In a block 508, the computer 24 determines whether a key-off event has occurred. The computer 24 receives data from, for example, a first vehicle 12 ignition, indicating that the vehicle has been turned off. Upon determining that the vehicle is been turned off the process 500 continues in a block 510. In the case that key-off event has not yet been detected, the process 500 continues in the block 508.


In the block 510, the computer 24, based on the information that this is a refueling mission, and that the vehicle 12 has arrived at the refueling location 14, provides power to one or more sensors 26 for detecting the fuel level in the first vehicle 12. For example, the sensor 22 for detecting the fuel level in the first vehicle 12 may be a component in a power control module (PCM) such as is known, and the computer 24 may provide power to the power control module. Upon providing power to the sensor 22 for detecting the fuel level in the first vehicle 12, the process 500 continues in a block 512.


In the block 512, the first vehicle 12 receives fuel from a fuel pump 30 at the refueling location 14. During the refueling operation, the first vehicle 12 computer 24 receives data indicating a fuel level of the first vehicle 12 fuel tank 20 from the sensor 22. The first vehicle 12 computer 24 records the data until the refueling operation is completed. Upon the completion of the refueling operation and the recording of the fuel level data related to the refueling operation, the process 500 continues in a block 514.


In the block 514, the first vehicle 12 computer 24 determines whether a premature shutoff event has occurred during the refueling operation. For purposes of this disclosure, a premature shutoff event is defined as a refueling operation during which, in a selected period of the refueling operation during which a continuous fuel flow is expected, at least one overpressure shutoff event occurs.


As shown in FIG. 6, a first period 74 of a refueling operation starts at first time 60 and ends at second time 68. A second period 80 starts at the second time 68 and ends at third time 70. A third period 76 starts at third time 70 and ends at fourth time 62.


During a refueling operation, it may be expected that one or more overpressure shutoff events occur during the first period 74 of the refueling operation and/or during a third period 76 refueling operation. For example, during the first period 74, when the dispensing nozzle has first been inserted and activated, one or more overpressure shutoff events can occur until a stabilized fuel flow is established. Similarly, during the third period 76 of the refueling operation, when the fuel tank 20 is close to full, one or more overpressure shutoff events can occur, for example, as the user or an autonomously operating fuel pump 30 attempts to continue to top off the fuel tank 20 after an initial overpressure shutoff event.
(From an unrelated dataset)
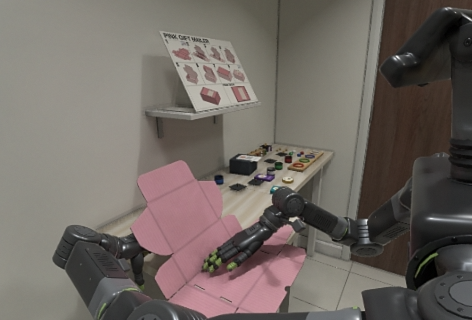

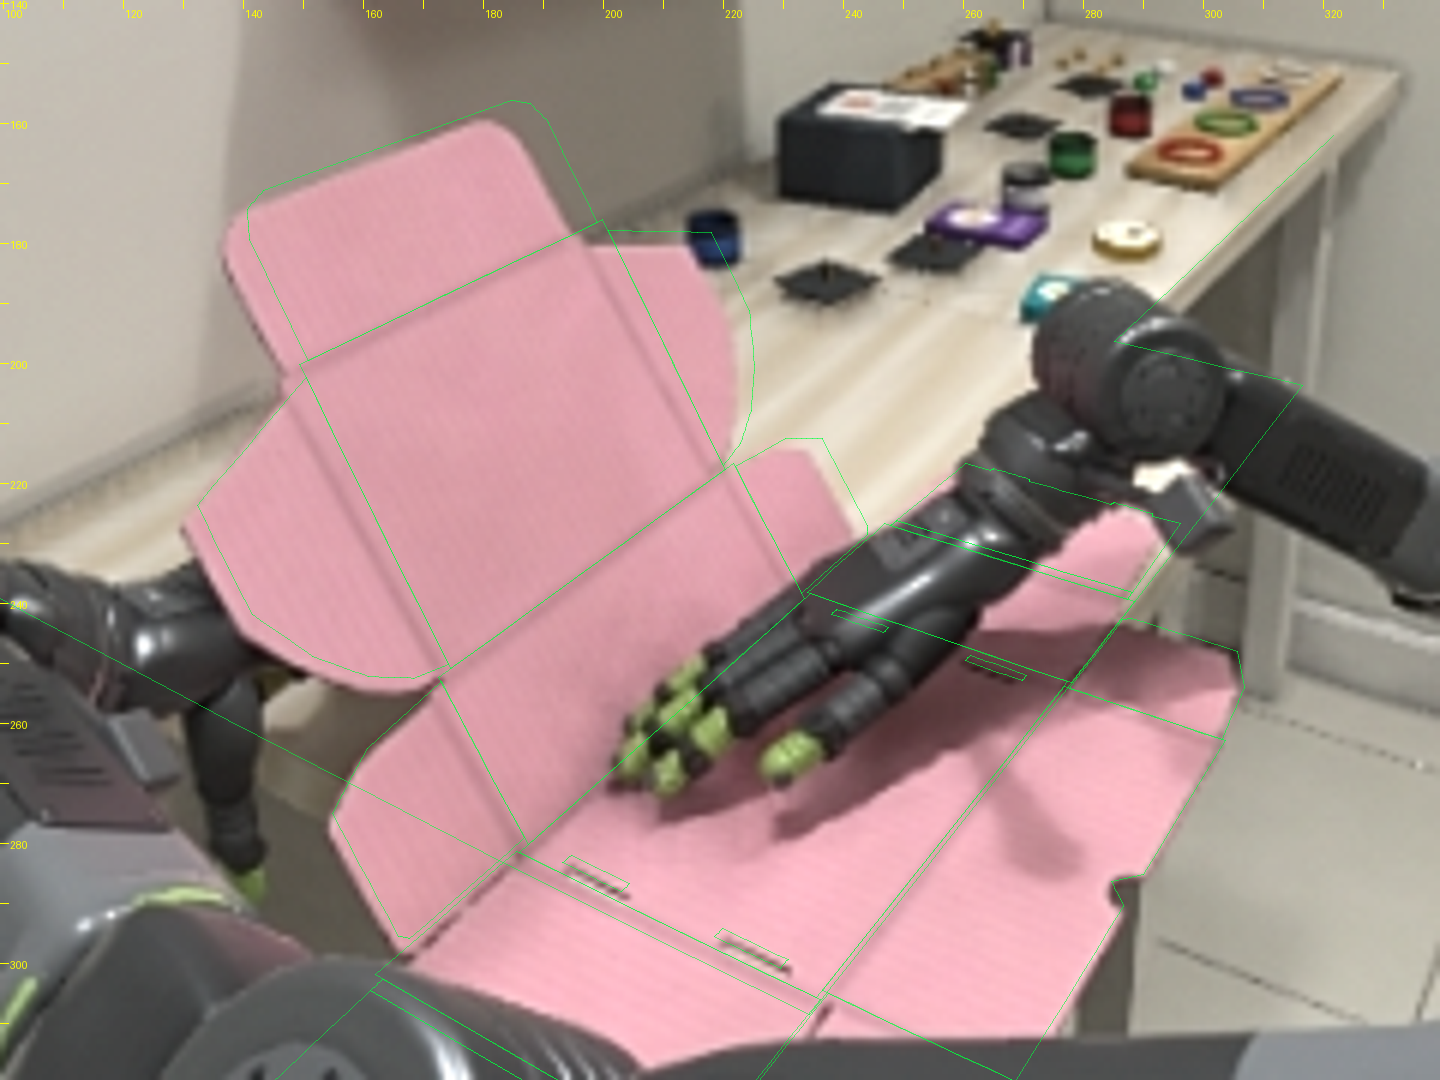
The computer 24 may determine the second period 80 of the refueling operation during which no overpressure shutoff event is expected in order to evaluate the refueling operation. For example, the computer 24 may exclude the first period 74 of the refueling operation and/or the third period 76 of the refueling operation and evaluate the remaining second period 80. The first period 74 of the refueling operation may be defined for example as the first fixed percentage, e.g., 10% of the time period 78 of the refueling operation and the third period 76 of the refueling operation may be defined as the last fixed percentage, e.g., 10%. The percentages may refer to the time period 78 of the refueling operation.
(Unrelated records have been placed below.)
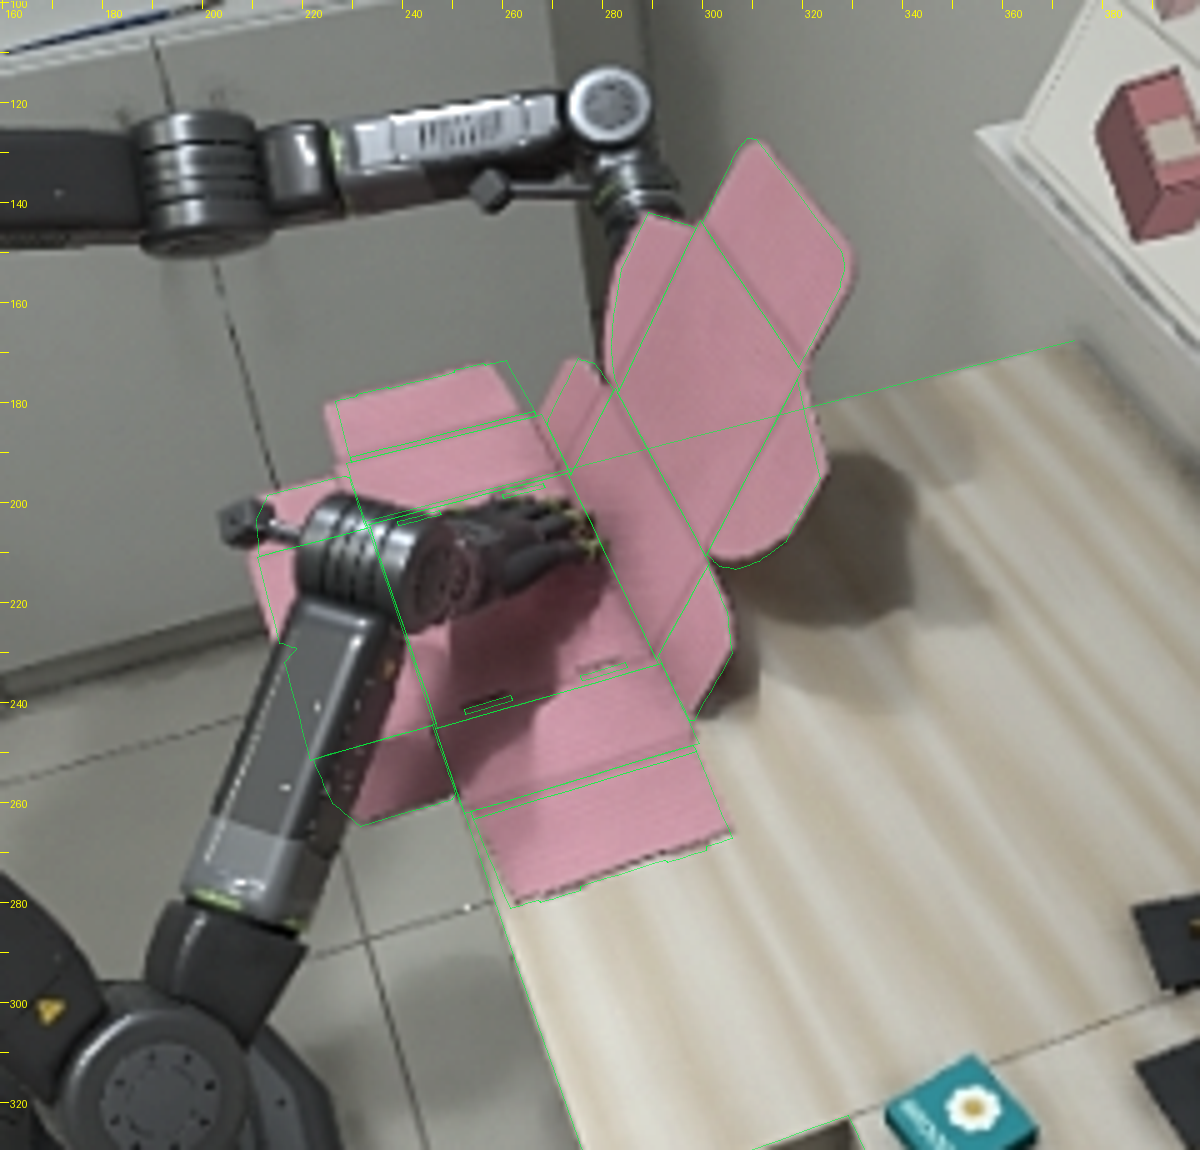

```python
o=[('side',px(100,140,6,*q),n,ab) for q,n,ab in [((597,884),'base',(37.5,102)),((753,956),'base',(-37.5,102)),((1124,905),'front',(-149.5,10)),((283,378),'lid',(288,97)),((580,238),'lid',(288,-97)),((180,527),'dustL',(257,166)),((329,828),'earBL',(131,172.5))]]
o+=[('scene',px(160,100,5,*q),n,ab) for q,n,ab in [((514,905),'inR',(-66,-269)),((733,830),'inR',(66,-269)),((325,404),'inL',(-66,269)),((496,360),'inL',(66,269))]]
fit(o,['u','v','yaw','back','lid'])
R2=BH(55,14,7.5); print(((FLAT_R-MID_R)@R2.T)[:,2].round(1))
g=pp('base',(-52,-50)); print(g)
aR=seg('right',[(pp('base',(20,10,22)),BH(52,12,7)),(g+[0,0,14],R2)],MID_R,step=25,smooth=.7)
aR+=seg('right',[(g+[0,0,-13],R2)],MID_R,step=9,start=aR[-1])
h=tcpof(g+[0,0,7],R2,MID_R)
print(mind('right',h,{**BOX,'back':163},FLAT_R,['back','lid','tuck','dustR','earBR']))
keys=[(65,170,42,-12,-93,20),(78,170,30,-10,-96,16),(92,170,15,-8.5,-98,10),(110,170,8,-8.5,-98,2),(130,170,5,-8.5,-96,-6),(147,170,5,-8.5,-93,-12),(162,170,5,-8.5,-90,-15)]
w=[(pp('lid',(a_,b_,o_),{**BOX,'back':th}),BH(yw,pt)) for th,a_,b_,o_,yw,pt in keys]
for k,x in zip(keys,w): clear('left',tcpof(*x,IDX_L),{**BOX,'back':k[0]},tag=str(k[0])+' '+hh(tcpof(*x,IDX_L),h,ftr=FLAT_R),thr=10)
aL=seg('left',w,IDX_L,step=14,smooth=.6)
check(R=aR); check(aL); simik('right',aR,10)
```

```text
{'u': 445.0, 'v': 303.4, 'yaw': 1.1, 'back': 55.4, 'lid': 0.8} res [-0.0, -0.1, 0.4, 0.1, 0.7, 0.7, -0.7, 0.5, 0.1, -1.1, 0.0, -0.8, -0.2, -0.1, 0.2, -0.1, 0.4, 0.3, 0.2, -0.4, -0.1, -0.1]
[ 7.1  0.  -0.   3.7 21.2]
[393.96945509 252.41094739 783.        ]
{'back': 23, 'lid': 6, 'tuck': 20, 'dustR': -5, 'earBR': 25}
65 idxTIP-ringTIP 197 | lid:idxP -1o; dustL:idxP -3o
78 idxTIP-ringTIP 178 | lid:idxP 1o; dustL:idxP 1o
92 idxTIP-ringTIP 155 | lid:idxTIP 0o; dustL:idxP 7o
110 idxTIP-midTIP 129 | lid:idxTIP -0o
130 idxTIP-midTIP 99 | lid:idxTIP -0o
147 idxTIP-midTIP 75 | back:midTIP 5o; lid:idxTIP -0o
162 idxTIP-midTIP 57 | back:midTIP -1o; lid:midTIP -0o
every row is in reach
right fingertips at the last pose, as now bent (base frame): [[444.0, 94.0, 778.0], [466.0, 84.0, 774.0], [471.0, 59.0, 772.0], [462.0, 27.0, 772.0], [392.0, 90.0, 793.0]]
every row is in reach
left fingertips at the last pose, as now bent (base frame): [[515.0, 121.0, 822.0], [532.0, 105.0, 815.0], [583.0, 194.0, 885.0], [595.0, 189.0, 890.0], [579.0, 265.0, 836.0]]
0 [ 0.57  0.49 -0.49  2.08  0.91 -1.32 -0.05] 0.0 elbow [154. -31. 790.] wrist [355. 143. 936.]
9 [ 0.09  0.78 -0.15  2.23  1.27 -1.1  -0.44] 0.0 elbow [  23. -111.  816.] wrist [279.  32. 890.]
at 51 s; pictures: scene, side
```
In the case, for example, the refueling operation had a time period 78 of 90 seconds, the first period 74 may be determined to be the first nine seconds of the refueling operation and the third period 76 may be determined to be the last nine seconds. As another example, in the case that the first vehicle 12 received ten gallons of fuel during the refueling operation, the first period 74 of the refueling operation may be the period during which the first vehicle 12 receives the first gallon of fuel and the third period 76 of the refueling operation may be the period during which the first vehicle 12 received the last gallon the fuel.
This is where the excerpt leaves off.